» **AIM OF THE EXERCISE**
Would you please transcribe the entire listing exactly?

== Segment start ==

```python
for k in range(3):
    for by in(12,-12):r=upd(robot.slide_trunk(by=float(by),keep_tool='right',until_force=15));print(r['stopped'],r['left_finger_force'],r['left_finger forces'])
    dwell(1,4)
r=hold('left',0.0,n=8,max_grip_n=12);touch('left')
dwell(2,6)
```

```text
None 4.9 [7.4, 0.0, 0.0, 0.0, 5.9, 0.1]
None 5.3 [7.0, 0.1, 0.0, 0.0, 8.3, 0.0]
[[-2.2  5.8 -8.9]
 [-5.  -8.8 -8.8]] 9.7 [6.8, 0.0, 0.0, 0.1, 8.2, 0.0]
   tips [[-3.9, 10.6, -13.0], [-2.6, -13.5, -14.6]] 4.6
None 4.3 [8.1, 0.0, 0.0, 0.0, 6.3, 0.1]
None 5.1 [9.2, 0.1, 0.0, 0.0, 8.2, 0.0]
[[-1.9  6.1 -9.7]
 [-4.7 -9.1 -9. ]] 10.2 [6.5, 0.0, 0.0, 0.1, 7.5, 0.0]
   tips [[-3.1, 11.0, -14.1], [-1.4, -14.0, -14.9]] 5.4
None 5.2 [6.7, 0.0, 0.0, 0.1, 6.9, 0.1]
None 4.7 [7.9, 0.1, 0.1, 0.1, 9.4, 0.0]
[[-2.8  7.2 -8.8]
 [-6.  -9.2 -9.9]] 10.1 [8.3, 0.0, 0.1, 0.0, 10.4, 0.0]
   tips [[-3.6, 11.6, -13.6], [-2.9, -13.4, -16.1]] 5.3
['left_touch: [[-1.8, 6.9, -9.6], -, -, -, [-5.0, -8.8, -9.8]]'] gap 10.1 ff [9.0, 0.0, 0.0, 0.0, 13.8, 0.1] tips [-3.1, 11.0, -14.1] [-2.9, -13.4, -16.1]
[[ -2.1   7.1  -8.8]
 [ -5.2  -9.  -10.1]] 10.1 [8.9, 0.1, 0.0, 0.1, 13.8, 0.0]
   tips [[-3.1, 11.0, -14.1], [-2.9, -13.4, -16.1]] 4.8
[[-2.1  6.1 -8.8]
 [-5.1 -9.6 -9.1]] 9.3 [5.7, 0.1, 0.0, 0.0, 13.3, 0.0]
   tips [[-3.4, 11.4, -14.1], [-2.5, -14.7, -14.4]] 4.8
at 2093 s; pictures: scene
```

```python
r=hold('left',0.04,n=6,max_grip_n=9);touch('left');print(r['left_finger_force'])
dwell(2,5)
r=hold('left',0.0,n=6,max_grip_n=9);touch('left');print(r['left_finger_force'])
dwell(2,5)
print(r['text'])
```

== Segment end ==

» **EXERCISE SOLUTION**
```python
for k in range(3):
    for by in(12,-12):r=upd(robot.slide_trunk(by=float(by),keep_tool='right',until_force=15));print(r['stopped'],r['left_finger_force'],r['left_finger forces'])
    dwell(1,4)
r=hold('left',0.0,n=8,max_grip_n=12);touch('left')
dwell(2,6)
```

```text
None 4.9 [7.4, 0.0, 0.0, 0.0, 5.9, 0.1]
None 5.3 [7.0, 0.1, 0.0, 0.0, 8.3, 0.0]
[[-2.2  5.8 -8.9]
 [-5.  -8.8 -8.8]] 9.7 [6.8, 0.0, 0.0, 0.1, 8.2, 0.0]
   tips [[-3.9, 10.6, -13.0], [-2.6, -13.5, -14.6]] 4.6
None 4.3 [8.1, 0.0, 0.0, 0.0, 6.3, 0.1]
None 5.1 [9.2, 0.1, 0.0, 0.0, 8.2, 0.0]
[[-1.9  6.1 -9.7]
 [-4.7 -9.1 -9. ]] 10.2 [6.5, 0.0, 0.0, 0.1, 7.5, 0.0]
   tips [[-3.1, 11.0, -14.1], [-1.4, -14.0, -14.9]] 5.4
None 5.2 [6.7, 0.0, 0.0, 0.1, 6.9, 0.1]
None 4.7 [7.9, 0.1, 0.1, 0.1, 9.4, 0.0]
[[-2.8  7.2 -8.8]
 [-6.  -9.2 -9.9]] 10.1 [8.3, 0.0, 0.1, 0.0, 10.4, 0.0]
   tips [[-3.6, 11.6, -13.6], [-2.9, -13.4, -16.1]] 5.3
['left_touch: [[-1.8, 6.9, -9.6], -, -, -, [-5.0, -8.8, -9.8]]'] gap 10.1 ff [9.0, 0.0, 0.0, 0.0, 13.8, 0.1] tips [-3.1, 11.0, -14.1] [-2.9, -13.4, -16.1]
[[ -2.1   7.1  -8.8]
 [ -5.2  -9.  -10.1]] 10.1 [8.9, 0.1, 0.0, 0.1, 13.8, 0.0]
   tips [[-3.1, 11.0, -14.1], [-2.9, -13.4, -16.1]] 4.8
[[-2.1  6.1 -8.8]
 [-5.1 -9.6 -9.1]] 9.3 [5.7, 0.1, 0.0, 0.0, 13.3, 0.0]
   tips [[-3.4, 11.4, -14.1], [-2.5, -14.7, -14.4]] 4.8
at 2093 s; pictures: scene
```

```python
r=hold('left',0.04,n=6,max_grip_n=9);touch('left');print(r['left_finger_force'])
dwell(2,5)
r=hold('left',0.0,n=6,max_grip_n=9);touch('left');print(r['left_finger_force'])
dwell(2,5)
print(r['text'])
```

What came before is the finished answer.